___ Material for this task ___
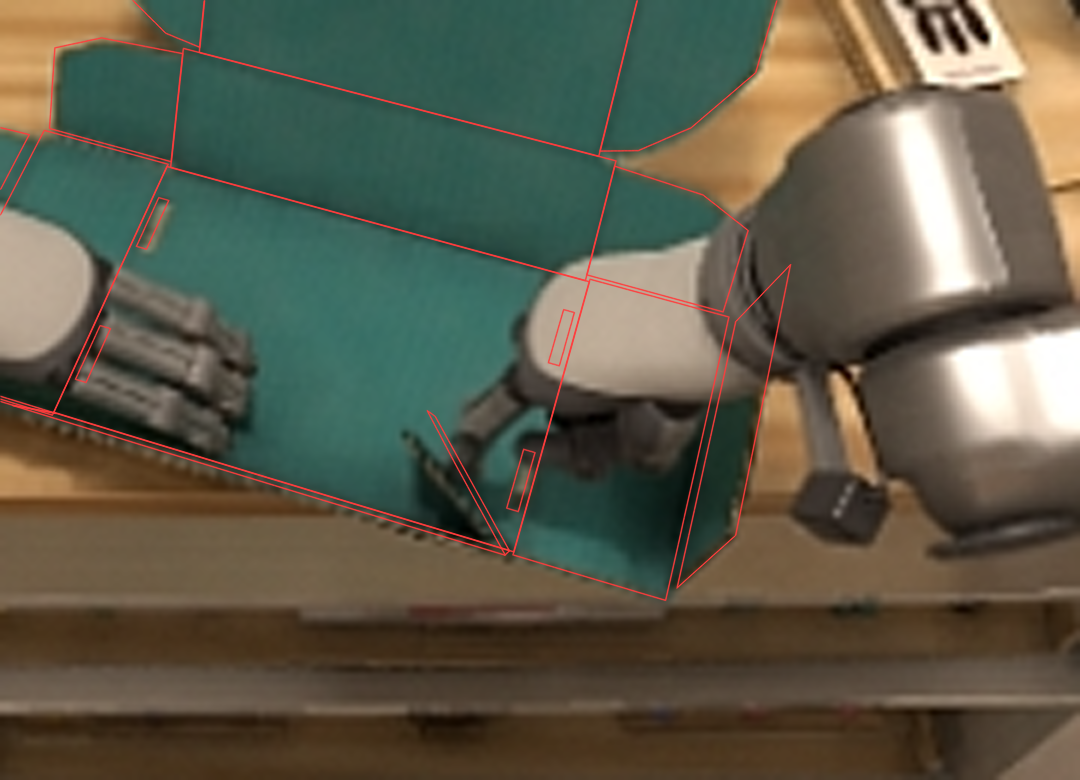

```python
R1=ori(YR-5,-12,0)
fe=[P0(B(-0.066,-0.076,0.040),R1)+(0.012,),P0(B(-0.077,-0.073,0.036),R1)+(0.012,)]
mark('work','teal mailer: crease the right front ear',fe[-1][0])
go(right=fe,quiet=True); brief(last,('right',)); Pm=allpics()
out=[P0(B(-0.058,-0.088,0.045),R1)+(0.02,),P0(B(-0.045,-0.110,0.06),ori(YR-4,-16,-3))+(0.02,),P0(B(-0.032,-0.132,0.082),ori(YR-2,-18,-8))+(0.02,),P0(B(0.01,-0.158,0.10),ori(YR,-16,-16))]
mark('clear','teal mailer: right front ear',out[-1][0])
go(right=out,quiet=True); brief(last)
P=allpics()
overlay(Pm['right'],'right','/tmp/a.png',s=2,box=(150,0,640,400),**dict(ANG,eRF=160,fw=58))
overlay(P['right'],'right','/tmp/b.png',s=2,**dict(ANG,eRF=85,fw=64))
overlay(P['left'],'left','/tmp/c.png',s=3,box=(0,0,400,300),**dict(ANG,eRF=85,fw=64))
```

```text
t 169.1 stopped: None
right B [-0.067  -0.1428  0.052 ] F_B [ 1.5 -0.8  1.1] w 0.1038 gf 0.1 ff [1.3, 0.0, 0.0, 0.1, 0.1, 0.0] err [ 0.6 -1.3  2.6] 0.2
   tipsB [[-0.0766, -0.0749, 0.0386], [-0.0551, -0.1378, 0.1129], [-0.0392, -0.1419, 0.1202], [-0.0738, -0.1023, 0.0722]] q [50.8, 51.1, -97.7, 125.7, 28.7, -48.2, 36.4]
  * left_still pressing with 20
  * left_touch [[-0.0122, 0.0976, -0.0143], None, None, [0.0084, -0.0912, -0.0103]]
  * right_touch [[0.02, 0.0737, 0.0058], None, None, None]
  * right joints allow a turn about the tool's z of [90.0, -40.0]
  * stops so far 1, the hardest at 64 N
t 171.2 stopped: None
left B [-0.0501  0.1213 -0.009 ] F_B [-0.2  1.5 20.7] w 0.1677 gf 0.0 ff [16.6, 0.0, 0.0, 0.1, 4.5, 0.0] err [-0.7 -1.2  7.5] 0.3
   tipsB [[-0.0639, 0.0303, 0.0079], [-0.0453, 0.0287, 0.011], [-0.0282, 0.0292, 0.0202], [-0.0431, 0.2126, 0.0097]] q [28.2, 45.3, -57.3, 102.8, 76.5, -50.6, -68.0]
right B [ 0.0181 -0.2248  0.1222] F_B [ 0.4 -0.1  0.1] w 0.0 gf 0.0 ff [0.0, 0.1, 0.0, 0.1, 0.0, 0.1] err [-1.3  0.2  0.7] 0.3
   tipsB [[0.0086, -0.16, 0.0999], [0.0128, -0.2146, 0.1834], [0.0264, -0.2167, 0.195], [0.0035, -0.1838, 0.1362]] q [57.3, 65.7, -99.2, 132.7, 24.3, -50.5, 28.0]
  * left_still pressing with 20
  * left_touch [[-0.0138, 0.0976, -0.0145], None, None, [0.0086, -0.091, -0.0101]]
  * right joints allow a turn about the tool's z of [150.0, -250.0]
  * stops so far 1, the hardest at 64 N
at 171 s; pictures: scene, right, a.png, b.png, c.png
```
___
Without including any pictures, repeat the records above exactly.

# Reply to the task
```python
R1=ori(YR-5,-12,0)
fe=[P0(B(-0.066,-0.076,0.040),R1)+(0.012,),P0(B(-0.077,-0.073,0.036),R1)+(0.012,)]
mark('work','teal mailer: crease the right front ear',fe[-1][0])
go(right=fe,quiet=True); brief(last,('right',)); Pm=allpics()
out=[P0(B(-0.058,-0.088,0.045),R1)+(0.02,),P0(B(-0.045,-0.110,0.06),ori(YR-4,-16,-3))+(0.02,),P0(B(-0.032,-0.132,0.082),ori(YR-2,-18,-8))+(0.02,),P0(B(0.01,-0.158,0.10),ori(YR,-16,-16))]
mark('clear','teal mailer: right front ear',out[-1][0])
go(right=out,quiet=True); brief(last)
P=allpics()
overlay(Pm['right'],'right','/tmp/a.png',s=2,box=(150,0,640,400),**dict(ANG,eRF=160,fw=58))
overlay(P['right'],'right','/tmp/b.png',s=2,**dict(ANG,eRF=85,fw=64))
overlay(P['left'],'left','/tmp/c.png',s=3,box=(0,0,400,300),**dict(ANG,eRF=85,fw=64))
```

```text
t 169.1 stopped: None
right B [-0.067  -0.1428  0.052 ] F_B [ 1.5 -0.8  1.1] w 0.1038 gf 0.1 ff [1.3, 0.0, 0.0, 0.1, 0.1, 0.0] err [ 0.6 -1.3  2.6] 0.2
   tipsB [[-0.0766, -0.0749, 0.0386], [-0.0551, -0.1378, 0.1129], [-0.0392, -0.1419, 0.1202], [-0.0738, -0.1023, 0.0722]] q [50.8, 51.1, -97.7, 125.7, 28.7, -48.2, 36.4]
  * left_still pressing with 20
  * left_touch [[-0.0122, 0.0976, -0.0143], None, None, [0.0084, -0.0912, -0.0103]]
  * right_touch [[0.02, 0.0737, 0.0058], None, None, None]
  * right joints allow a turn about the tool's z of [90.0, -40.0]
  * stops so far 1, the hardest at 64 N
t 171.2 stopped: None
left B [-0.0501  0.1213 -0.009 ] F_B [-0.2  1.5 20.7] w 0.1677 gf 0.0 ff [16.6, 0.0, 0.0, 0.1, 4.5, 0.0] err [-0.7 -1.2  7.5] 0.3
   tipsB [[-0.0639, 0.0303, 0.0079], [-0.0453, 0.0287, 0.011], [-0.0282, 0.0292, 0.0202], [-0.0431, 0.2126, 0.0097]] q [28.2, 45.3, -57.3, 102.8, 76.5, -50.6, -68.0]
right B [ 0.0181 -0.2248  0.1222] F_B [ 0.4 -0.1  0.1] w 0.0 gf 0.0 ff [0.0, 0.1, 0.0, 0.1, 0.0, 0.1] err [-1.3  0.2  0.7] 0.3
   tipsB [[0.0086, -0.16, 0.0999], [0.0128, -0.2146, 0.1834], [0.0264, -0.2167, 0.195], [0.0035, -0.1838, 0.1362]] q [57.3, 65.7, -99.2, 132.7, 24.3, -50.5, 28.0]
  * left_still pressing with 20
  * left_touch [[-0.0138, 0.0976, -0.0145], None, None, [0.0086, -0.091, -0.0101]]
  * right joints allow a turn about the tool's z of [150.0, -250.0]
  * stops so far 1, the hardest at 64 N
at 171 s; pictures: scene, right, a.png, b.png, c.png
```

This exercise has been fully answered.